One month later, Sugarman informed IHC’s projects that their fiscal sponsor was shutting down. Donations to hundreds of charitable causes – and the sponsor entrusted with them – had vanished. The FBI subsequently launched an investigation into the apparent disappearance of an estimated $1 million in donations that about 200 non-profits reported losing when the organization abruptly shut down.

The story of IHC is not unique. Fiscal sponsors that engage in money laundering and fraud are systemic. And these CEOs are not on Wall Street or in the boardrooms of large, publicly-traded corporations. This kind of corporate fraud occurs in small, tax-exempt nonprofits, often run by one or two individuals who have discovered an opening in the tax code that allows them to dupe unsuspecting start-up charities and fly under the radar of an over-complicated tax code.

While the Internal Revenue Service got into trouble for targeting Tea Party groups, many fiscal sponsors have wrongly obtained charitable status to engage in a dangerous pattern of abuse that destroys jobs and ruins charitable aims toward the public good. Sadly, despite evidence of fiscal sponsors having fabricated tax documents and bank statements or mismanaged federal grant money, fiscal sponsorship has been unmanaged, unchecked, and undefined by the IRS.

The importance of IRS oversight of fiscal sponsorship is not just in the interest of those charitable projects that rely on the practice for their support – but for the American taxpayers as well. IHC received economic stimulus funding from the U.S. Department of Energy – yet no shovel-ready jobs were created.

In fact, the IHC’s use of these funds was subject to a DOE Inspector General investigation, with a criminal and civil case pending against IHC as of April 2012. Proper IRS oversight over fiscal sponsorship would have averted whatever bureaucratic wisdom concluded that IHC merited tax dollars or that it would employ out-of-work Americans.

Moreover, fiscal sponsorship has been abused in ways that threaten American security interests. Many are familiar with the Freedom Flotilla, which was led by the pro-Hamas Free Gaza Movement; it resulted in the death of nine people. But few are aware that the Free Gaza Movement is fiscally sponsored by a Washington, D.C.-based tax-exempt nonprofit, the American Educational Trust. For the IRS, fundraising for terrorism abroad apparently does not raise the same red flags as does being a “patriot” or supporting the constitution.

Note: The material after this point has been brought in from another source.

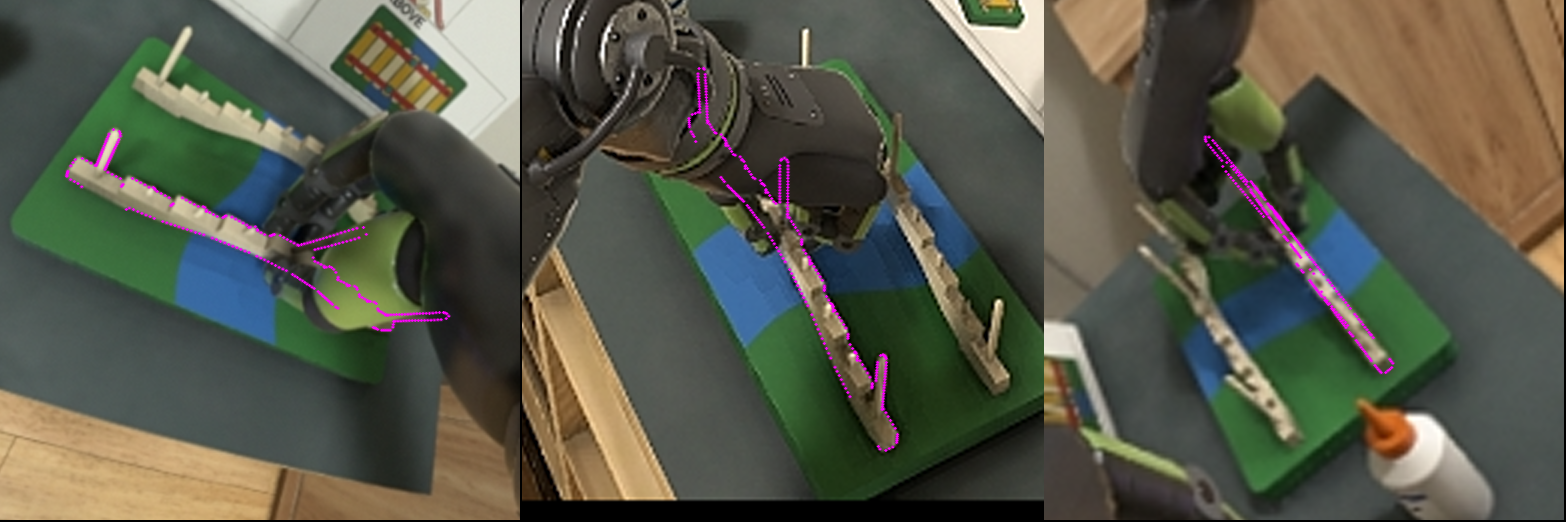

The IRS must regulate fiscal sponsorship by clearly defining the parameters and standards of the practice. Fiscal sponsorship agreements should be treated as contracts that identify the fiscal sponsorship arrangement between sponsor and client, as well as provide evidence that the sponsoring organization will exercise discretion and control over its client. The IRS, through rulemaking, should require that any 501(c)(3) organization that engages in fiscal sponsorship file with its Form 990 copies of all of its written fiscal sponsorship arrangements. Additionally, the IRS should require that fiscal sponsors disclose in their 990s when the gross receipts of a sponsored project exceeds $50,000.

Cases like IHC and the Free Gaza Movement underscore the substantial lack of guidance regarding fiscal sponsorship. Those gaps in oversight have exposed hundreds of charities to abuse and allowed substantial sums of donations – including federal government grants – to be mismanaged by unaccountable sponsors.

The IRS’s failure to properly oversee tax-exempt groups puts all projects that find themselves under an incompetent or disreputable fiscal sponsor at risk of losing funding and shutting down.

Dan Epstein is executive director of Cause of Action, a nonprofit, nonpartisan group that promotes government accountability and transparency. The group has filed a request with the IRS to develop rules and standards for tax-exempt fiscal sponsors.